If your browser can present MathML, you can see the 7-parameter Helmert transformation here:

${\left[\begin{array}{c}X\\ Y\\ Z\end{array}\right]}_{\mathrm{WGS84}}=\left[\begin{array}{c}\mathrm{\Delta X}\\ \mathrm{\Delta Y}\\ \mathrm{\Delta Z}\end{array}\right]+\left(1+\mathrm{\Delta S}\right)\left[\begin{array}{ccc}1& {\mathrm{-R}}_{Z}& {R}_{Y}\\ {R}_{Z}& 1& {\mathrm{-R}}_{X}\\ {\mathrm{-R}}_{Y}& {R}_{X}& 1\end{array}\right]{\left[\begin{array}{c}X\\ Y\\ Z\end{array}\right]}_{\mathrm{local}}$

(Browsers that can't handle MathML will usually present an approximate representation, but you're better off with a browser or plugin that can support it properly.)

Note that in the 7-parameter transformation, the rotation parameters can be (and are) interpreted in two different ways. The Helmert transformation supported by NATO is also referred to as the similarity transformation in other places. The rotation parameters in this case describe the rotation of the coordinate frame: the description on the NGA Web site states that "two three-dimensional coordinate systems in space are related to each other by [the transformation formula]," clearly indicating the rotation convention observed by STANAG 2211.

The seven-parameter Bursa-Wolf transformation, which is widely applied in Europe, uses the same formula, but the meaning of the rotation parameters is different. It is a position vector transformation, meaning the rotation parameters describe the rotation of the point position with respect to a fixed coordinate frame. This is essentially the opposite of the coordinate frame rotation.

Another way of contrasting these two transformations, from the perspective of transforming a point, is this: in the Helmert or similarity transformation, the rotation of a point is counterclockwise around the axes. In the Bursa-Wolf transformation, the rotation of a point is clockwise.

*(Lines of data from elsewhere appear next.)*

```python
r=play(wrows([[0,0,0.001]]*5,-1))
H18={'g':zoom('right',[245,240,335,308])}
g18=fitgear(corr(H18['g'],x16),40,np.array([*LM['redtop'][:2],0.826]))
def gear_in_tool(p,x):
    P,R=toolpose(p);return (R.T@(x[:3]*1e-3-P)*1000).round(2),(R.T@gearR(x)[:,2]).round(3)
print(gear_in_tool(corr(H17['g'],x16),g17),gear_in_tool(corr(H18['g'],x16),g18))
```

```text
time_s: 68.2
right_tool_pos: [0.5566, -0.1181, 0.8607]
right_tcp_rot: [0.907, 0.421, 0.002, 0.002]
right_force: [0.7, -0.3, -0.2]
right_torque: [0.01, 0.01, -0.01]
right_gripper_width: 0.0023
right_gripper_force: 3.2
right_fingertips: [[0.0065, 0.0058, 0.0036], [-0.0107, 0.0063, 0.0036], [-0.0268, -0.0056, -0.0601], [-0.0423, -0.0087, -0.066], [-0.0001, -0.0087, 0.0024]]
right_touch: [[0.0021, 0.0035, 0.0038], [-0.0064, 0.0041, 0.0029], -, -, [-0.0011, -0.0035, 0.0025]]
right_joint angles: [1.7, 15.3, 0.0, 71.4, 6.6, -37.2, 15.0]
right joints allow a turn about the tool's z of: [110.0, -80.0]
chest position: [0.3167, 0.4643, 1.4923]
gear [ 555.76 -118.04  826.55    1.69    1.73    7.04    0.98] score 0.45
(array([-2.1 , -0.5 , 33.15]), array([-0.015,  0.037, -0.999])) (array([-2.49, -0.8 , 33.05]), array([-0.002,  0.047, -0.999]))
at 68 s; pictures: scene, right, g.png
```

To use parameters defined for one rotation convention in the other, changing the signs of the rotation parameters is sufficient. You must take care, however, to know for certain the convention for which a given set of parameters is defined before using them in critical work.

# WGS72

NIMA TM 8350.2, Appendix E, describes a transformation from WGS72 to WGS84, with lots of caveats.

# Transformations By Country Or Region

## Australia

• Australian Geodetic Datum of 1966 to Geocentric Datum of Australia 1994: a grid-based solution is available at Australia's ICSM Web site. The technical manual located there explains the 7-parameter and 3-parameter transformations as well.

• Australian Geodetic Datum of 1984 to Geocentric Datum of Australia 1994: GDAit

## Great Britain

• Ordnance Survey Great Britain 1936 to European Terrestrial Reference System 1989: GridInQuest (free but commercial product; MS Windows only; no reverse transformation; see end of document at this location for a link to the software installer).

## New Zealand

• New Zealand Geodetic Datum 1949 to New Zealand Geodetic Datum 2000: both seven-parameter and grid-based solutions are available at the Land Information New Zealand Web site.

## North America

• North American 1927 (conterminous United States and Alaska), Old Hawaiian, and Old Puerto Rican datums to North American 1983: NADCON or CORPSCON. CORPSCON extends NADCON by including vertical datum transformations.

• North American 1927 (Canada) to North American 1983: NTv2.

• WGS84 or ITRF to North American 1983: HTDP.

A recent article about this tool, "Horizontal Time-Dependent Positioning" by R. A. Snay, appeared in Professional Surveyor, 23(11) (November 2003), and is available in PDF via this link.